Sunday, April 19, 2009

.thoughts.

first off.
the side effects from the parlodel are pretty ridiculous. i started taking it last saturday and i'm just now "getting used" to it. mostly i just get really nauseated at night and have dizzy spells throughout the day. not fun, but tolerable. they say the side effects will subside as my body acclimates to the drug. we'll see.
second.
i went back to my dr to have a follicle scan (ultrasound) and, man, i just love when they shove that long stick up places it just shouldn't go. ha ha. anyway. news to me, i had ZERO follicles on the left...and 4 huge ones on the right. dr instructed us to go home now and have some fun..as if you can even call it that anymore. i hate this timing thing...miss the spontaneity. i guess that's good news. he also said my uterine lining was "great," whatever that means. so everything seems to be in proper working order. we are now officially in the 2 week waiting period. i go back to have my progesterone and prolactin drawn next week. and the saga continues.
thanks for listening.

Sunday, April 12, 2009

.yup, on to parlodel.


i finally had a chance to talk to my nurse at the fertility clinic and she talked to the dr about starting parlodel (bromocriptine) to help bring down my prolactin levels. no wonder i haven't been able to get pregnant...prolactin is about 90% effective in preventing pregnancy while a woman is breastfeeding. i've read that this med will hopefully stabilize my levels within 2-4 weeks. in conjunction with the 100 mg of clomid i should be set..? right? at this point, i'm a little hesitant to think this is actually the problem because i'm not willing to overlook other problems that will prolong our journey, but it's a start. i'm hopeful.

Thursday, April 9, 2009

.the results are in.

well, as i hoped, my prolactin level has gone up! i'm grateful because now maybe we have a "diagnosis." i'm waiting for the MD to call to see if he thinks this is high enough to treat. stay tuned.

Monday, April 6, 2009

.prolactin.

as my list to the right says, i found out yesterday that i have elevated prolactin levels. yes, this is the hormone that is so abundant in those breastfeeding women out there. but how, in my unpregnant, and even less lactating body can this be high. well, perhaps stress, perhaps a tumor on my pituitary gland. believe it or not, i'm pretty ecstatic about having something "wrong" so that we can fix it. now, not to get my hopes up, this level could have been slightly inaccurate, therefore, i'm going back to get it re-drawn next week. i'm secretly hoping it will still be high so i can get on anti-prolactin meds and on to getting pregnant. if it comes back normal, we'll just proceed with my 100 mg of clomid and an ultrasound at ovulation to assess follicle maturation. blah, blah, blah.

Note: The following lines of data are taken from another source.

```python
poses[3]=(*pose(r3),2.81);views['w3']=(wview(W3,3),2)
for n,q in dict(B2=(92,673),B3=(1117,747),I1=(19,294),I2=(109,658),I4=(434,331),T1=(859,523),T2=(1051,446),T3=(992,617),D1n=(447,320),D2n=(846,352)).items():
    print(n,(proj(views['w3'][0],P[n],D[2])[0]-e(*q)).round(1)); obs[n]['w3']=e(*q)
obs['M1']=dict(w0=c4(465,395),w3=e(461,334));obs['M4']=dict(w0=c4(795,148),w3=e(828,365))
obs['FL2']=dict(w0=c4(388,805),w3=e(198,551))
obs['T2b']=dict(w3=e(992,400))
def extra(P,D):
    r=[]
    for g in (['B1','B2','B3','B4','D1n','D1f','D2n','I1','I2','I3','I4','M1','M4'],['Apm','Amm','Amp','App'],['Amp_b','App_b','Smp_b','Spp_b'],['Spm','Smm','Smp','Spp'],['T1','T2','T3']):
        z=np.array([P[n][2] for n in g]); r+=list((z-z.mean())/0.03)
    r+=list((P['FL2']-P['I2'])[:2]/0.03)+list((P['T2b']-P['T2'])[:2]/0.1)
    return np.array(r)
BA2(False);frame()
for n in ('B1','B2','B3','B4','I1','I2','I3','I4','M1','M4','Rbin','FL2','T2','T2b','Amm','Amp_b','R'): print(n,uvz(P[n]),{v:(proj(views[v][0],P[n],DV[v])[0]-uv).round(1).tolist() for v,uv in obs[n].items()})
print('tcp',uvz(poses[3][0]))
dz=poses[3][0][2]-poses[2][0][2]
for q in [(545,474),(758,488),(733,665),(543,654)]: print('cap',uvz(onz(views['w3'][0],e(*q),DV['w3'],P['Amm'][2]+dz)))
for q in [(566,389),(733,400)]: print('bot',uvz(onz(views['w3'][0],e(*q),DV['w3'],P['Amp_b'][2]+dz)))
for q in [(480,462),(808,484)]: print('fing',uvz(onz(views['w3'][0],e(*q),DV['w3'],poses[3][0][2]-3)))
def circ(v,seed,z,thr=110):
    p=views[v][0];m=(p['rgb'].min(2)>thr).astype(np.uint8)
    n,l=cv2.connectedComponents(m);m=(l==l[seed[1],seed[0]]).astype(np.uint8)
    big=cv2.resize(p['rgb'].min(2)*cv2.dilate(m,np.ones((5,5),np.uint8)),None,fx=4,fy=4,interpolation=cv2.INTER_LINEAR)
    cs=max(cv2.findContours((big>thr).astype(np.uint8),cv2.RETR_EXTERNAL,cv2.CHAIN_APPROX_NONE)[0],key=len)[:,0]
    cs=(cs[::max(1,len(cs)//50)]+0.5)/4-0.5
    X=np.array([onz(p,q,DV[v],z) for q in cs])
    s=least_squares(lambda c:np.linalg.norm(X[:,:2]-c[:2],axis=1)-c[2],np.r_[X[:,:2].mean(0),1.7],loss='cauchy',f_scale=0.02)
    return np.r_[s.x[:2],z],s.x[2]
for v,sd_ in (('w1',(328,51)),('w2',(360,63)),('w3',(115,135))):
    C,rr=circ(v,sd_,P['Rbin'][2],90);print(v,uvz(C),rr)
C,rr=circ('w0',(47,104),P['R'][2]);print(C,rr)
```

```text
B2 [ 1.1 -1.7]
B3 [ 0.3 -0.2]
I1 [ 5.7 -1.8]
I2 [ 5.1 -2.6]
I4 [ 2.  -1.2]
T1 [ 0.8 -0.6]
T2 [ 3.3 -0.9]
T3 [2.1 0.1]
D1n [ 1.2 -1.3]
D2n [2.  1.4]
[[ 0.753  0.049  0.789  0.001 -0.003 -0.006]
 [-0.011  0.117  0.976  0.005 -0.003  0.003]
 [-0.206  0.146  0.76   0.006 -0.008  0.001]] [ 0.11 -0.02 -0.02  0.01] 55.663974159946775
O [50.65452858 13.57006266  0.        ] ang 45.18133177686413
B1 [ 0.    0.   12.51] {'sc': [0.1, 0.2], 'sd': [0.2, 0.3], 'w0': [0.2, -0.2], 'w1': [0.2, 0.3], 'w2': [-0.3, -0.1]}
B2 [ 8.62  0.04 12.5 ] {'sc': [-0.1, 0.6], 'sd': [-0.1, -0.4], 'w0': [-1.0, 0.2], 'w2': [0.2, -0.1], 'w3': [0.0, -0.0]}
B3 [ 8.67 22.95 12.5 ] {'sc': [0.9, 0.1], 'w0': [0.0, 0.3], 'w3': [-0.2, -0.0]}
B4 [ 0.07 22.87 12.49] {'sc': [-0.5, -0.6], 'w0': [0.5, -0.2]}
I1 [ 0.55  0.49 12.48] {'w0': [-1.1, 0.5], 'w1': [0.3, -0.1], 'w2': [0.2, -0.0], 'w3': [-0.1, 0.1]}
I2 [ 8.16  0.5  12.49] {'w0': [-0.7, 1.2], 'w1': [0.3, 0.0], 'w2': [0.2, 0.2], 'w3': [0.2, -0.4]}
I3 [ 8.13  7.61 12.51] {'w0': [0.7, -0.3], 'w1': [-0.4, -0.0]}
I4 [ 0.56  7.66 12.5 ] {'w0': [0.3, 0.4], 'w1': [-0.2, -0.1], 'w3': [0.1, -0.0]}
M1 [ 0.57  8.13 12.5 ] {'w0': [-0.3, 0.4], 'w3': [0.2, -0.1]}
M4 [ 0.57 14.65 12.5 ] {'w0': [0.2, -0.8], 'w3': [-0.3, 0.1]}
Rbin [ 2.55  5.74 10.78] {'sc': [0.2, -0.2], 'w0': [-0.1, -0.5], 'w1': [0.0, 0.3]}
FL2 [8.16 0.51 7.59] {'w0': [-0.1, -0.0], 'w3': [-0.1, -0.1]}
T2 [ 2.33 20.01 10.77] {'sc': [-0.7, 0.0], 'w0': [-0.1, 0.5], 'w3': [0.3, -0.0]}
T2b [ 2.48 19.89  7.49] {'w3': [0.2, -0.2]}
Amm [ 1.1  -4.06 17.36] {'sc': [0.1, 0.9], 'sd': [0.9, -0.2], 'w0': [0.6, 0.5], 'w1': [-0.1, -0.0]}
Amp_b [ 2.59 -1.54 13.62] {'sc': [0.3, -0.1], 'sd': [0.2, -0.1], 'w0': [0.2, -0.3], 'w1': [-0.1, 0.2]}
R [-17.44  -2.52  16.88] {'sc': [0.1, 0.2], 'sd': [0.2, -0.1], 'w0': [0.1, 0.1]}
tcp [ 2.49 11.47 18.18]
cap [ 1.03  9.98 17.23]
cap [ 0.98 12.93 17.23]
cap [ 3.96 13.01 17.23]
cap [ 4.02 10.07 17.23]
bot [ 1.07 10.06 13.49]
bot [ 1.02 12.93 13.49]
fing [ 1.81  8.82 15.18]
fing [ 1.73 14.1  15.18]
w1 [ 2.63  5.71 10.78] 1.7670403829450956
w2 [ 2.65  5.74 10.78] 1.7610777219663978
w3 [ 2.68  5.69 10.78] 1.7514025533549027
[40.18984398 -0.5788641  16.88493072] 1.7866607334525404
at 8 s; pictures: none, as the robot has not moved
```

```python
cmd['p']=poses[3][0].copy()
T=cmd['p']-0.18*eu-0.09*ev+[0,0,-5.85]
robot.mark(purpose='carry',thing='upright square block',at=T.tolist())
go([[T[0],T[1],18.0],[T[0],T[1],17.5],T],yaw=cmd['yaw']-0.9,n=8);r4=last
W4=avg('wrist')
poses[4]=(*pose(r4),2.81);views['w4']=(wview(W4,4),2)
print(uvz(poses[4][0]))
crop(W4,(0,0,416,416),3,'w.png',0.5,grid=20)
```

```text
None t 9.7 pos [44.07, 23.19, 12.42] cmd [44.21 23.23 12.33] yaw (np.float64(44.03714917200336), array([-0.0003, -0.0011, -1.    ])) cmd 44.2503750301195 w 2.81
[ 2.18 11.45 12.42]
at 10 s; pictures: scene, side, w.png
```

anyway, in limbo, yet again.

.welcome.

well, here we are. i hope that this blog will keep our family and friends informed of our "struggle" (i hate using the word struggle, but is there a better word??) with infertility. i'm sure that most of you know, because i'm hardly a private person. i seek no pity. fortunately, this has strengthened our marriage rather than strain it, and we both know that we will become parents when the time is right. we understand that the way we get our babies may not be how most people get them.. and we're ok with that. mostly, we want people to feel comfortable commenting and asking questions even if you don't have problems with infertility, but this blog is mostly a way to help us document what we've done so far. i'm excited for what the next few months bring as we have moved on to a reproductive endocrinologist to help us on our journey. i laugh a lot because cameron and i took our time to become "ready" to start a family..and now, we can't. really? it's a fabulous lesson in patience and faith. welcome to our infertility rollercoaster.